Women experience the classic stroke signs, but they’re also significantly more likely to show symptoms that don’t fit the textbook picture. In population-based studies, women more commonly presented with generalized weakness rather than weakness confined to one side. They were also more likely to experience fatigue, drowsiness, confusion, disorientation, and changes in mental status. Nausea, headache, chest pain, face or limb pain, and a vague sense of feeling “odd” showed up more frequently in women as well.

These non-traditional symptoms can delay recognition. A woman having a stroke may look confused and exhausted rather than displaying obvious face drooping or arm weakness, which can lead both bystanders and healthcare providers to miss the diagnosis. This is one reason stroke outcomes tend to be worse for women. The takeaway: sudden, unexplained confusion, disorientation, or extreme fatigue, especially in combination with any other symptom on this list, deserves the same urgency as a drooping face.
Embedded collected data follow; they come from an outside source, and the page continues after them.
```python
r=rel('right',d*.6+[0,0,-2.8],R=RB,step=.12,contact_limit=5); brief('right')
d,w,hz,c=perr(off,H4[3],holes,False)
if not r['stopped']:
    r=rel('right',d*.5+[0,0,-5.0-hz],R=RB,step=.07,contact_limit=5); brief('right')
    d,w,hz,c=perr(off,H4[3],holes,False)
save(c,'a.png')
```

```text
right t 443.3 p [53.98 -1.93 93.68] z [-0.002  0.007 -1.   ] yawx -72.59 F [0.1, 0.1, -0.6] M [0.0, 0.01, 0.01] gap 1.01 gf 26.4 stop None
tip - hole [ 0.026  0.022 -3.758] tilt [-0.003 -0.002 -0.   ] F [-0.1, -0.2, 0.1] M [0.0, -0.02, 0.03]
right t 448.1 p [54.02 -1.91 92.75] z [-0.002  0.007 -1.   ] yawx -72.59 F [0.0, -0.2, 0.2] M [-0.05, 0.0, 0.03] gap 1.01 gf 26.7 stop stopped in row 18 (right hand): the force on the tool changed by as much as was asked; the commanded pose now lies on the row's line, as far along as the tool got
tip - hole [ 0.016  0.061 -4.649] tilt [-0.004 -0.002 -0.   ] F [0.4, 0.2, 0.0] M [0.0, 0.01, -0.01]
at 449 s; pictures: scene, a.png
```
When Symptoms Disappear Quickly

Sometimes stroke symptoms appear and then resolve within minutes. This is called a transient ischemic attack, or TIA. A TIA produces the same signs as a full stroke (face drooping, arm weakness, speech trouble, vision loss) but most symptoms disappear within an hour, and nearly all resolve within 24 hours. Because the symptoms go away, people often dismiss them.

That’s a mistake. A TIA is a warning that the conditions for a full stroke are in place: a clot formed, temporarily blocked blood flow, and then broke up or moved on its own. Without treatment, the risk of a full stroke in the days and weeks following a TIA is substantial. Anyone whose symptoms resolve should still seek emergency care.

Why Speed Matters

The reason every stroke resource emphasizes time is straightforward: the treatment window is narrow. For strokes caused by clots, clot-dissolving medication is most effective when given within 3 hours of symptom onset. Updated 2026 guidelines extend this window to 4.5 hours for many patients, and in select cases, advanced brain imaging can identify patients who may still benefit from treatment up to 9 or even 24 hours after symptoms begin. But outcomes are consistently better the sooner treatment starts. Brain tissue is dying every minute blood flow is blocked.

If you notice any of these signs in yourself or someone else, note the exact time symptoms started and call emergency services. Don’t drive to the hospital yourself. Paramedics can begin assessment in the ambulance and route you to a hospital equipped for stroke care, which saves additional time once you arrive.